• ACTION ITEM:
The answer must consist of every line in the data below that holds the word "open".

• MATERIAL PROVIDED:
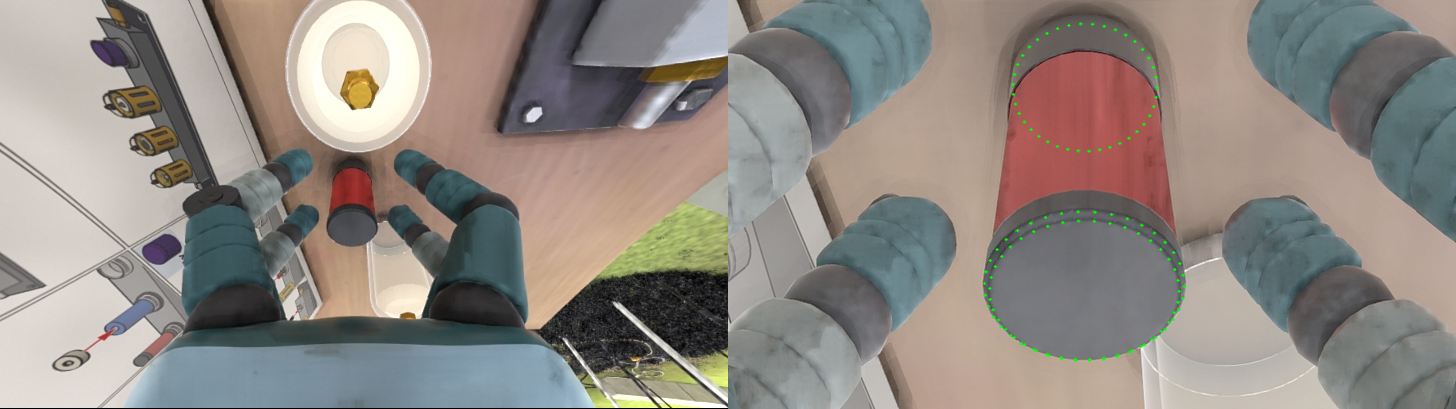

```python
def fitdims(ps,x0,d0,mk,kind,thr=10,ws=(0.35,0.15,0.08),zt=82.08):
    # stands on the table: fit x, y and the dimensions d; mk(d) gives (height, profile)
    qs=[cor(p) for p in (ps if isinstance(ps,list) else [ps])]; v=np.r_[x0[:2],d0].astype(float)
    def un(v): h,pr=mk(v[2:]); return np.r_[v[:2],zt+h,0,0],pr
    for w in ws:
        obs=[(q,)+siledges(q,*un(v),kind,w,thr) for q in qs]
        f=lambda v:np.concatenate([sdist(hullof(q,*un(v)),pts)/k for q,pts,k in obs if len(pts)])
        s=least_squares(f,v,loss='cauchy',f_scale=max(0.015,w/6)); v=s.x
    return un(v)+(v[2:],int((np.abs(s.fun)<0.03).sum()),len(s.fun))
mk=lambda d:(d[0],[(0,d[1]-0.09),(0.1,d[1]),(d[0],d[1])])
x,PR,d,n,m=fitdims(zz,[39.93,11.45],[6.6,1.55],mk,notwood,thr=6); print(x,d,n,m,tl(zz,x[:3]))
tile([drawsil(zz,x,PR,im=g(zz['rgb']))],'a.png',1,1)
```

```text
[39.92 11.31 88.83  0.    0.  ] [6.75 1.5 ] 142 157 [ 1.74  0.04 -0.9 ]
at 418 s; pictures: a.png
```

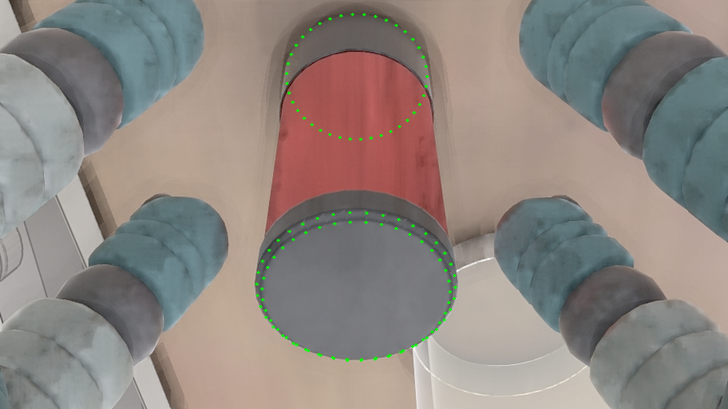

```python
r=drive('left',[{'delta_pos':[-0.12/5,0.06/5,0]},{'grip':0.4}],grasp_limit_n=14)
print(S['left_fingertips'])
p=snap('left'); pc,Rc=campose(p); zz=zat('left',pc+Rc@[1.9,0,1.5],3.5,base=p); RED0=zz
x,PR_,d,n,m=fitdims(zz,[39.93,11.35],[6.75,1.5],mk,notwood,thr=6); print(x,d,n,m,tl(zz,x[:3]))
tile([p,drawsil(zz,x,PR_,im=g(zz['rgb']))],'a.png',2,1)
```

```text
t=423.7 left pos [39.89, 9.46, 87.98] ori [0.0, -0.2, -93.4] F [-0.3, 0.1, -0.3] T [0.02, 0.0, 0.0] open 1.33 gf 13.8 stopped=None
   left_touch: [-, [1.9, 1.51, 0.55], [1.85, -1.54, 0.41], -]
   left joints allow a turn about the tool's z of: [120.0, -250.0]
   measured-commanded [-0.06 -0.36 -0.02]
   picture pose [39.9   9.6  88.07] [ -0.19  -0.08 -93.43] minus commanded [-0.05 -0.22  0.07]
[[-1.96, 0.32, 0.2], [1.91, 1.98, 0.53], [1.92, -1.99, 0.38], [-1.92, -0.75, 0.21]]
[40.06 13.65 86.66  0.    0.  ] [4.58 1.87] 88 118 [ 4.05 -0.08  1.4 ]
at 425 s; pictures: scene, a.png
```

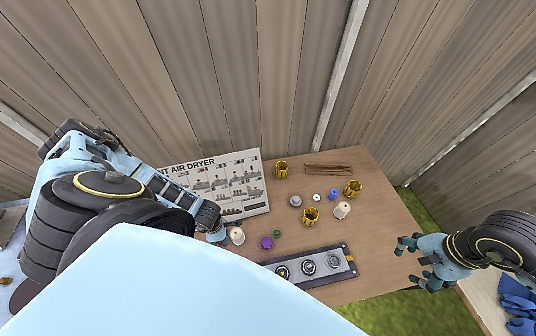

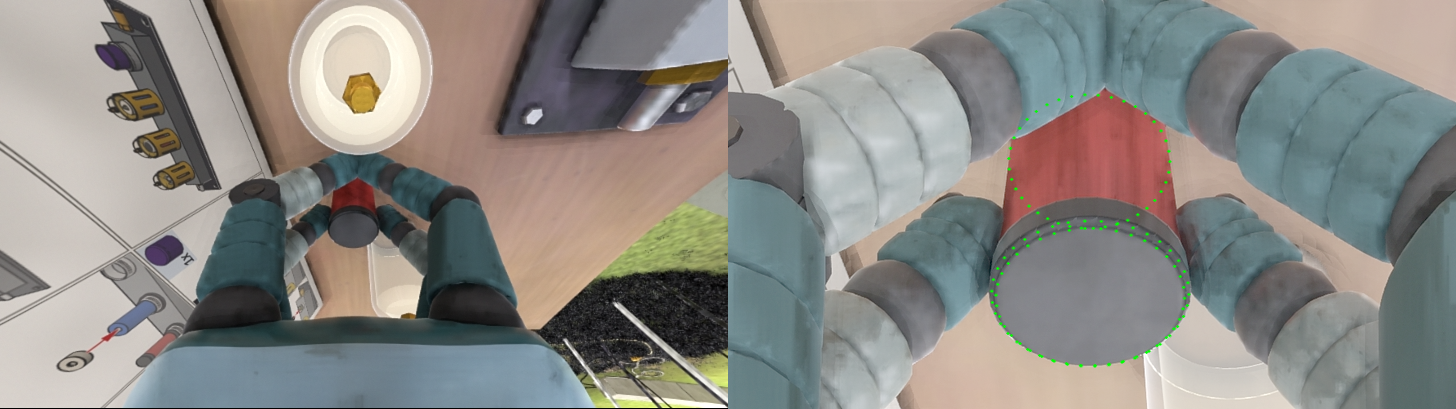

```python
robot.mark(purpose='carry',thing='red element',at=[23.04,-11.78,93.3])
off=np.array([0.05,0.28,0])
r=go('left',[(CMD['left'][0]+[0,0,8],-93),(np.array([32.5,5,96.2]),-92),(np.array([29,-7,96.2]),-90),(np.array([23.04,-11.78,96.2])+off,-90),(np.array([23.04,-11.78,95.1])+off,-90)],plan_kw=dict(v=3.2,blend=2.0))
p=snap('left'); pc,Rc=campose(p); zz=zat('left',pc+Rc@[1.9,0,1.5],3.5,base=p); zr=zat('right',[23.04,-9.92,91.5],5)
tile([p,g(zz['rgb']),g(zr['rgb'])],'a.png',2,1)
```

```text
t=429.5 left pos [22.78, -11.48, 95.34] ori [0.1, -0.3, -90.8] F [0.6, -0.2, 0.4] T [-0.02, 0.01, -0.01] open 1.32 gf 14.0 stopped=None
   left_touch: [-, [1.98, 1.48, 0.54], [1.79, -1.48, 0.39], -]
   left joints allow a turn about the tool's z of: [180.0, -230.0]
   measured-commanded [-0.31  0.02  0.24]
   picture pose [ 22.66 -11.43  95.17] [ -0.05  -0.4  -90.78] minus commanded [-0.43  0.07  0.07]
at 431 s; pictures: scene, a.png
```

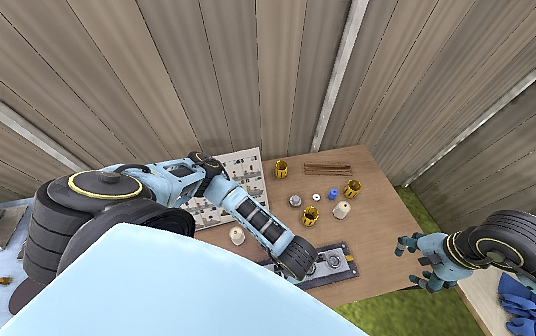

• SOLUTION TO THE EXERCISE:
t=423.7 left pos [39.89, 9.46, 87.98] ori [0.0, -0.2, -93.4] F [-0.3, 0.1, -0.3] T [0.02, 0.0, 0.0] open 1.33 gf 13.8 stopped=None
t=429.5 left pos [22.78, -11.48, 95.34] ori [0.1, -0.3, -90.8] F [0.6, -0.2, 0.4] T [-0.02, 0.01, -0.01] open 1.32 gf 14.0 stopped=None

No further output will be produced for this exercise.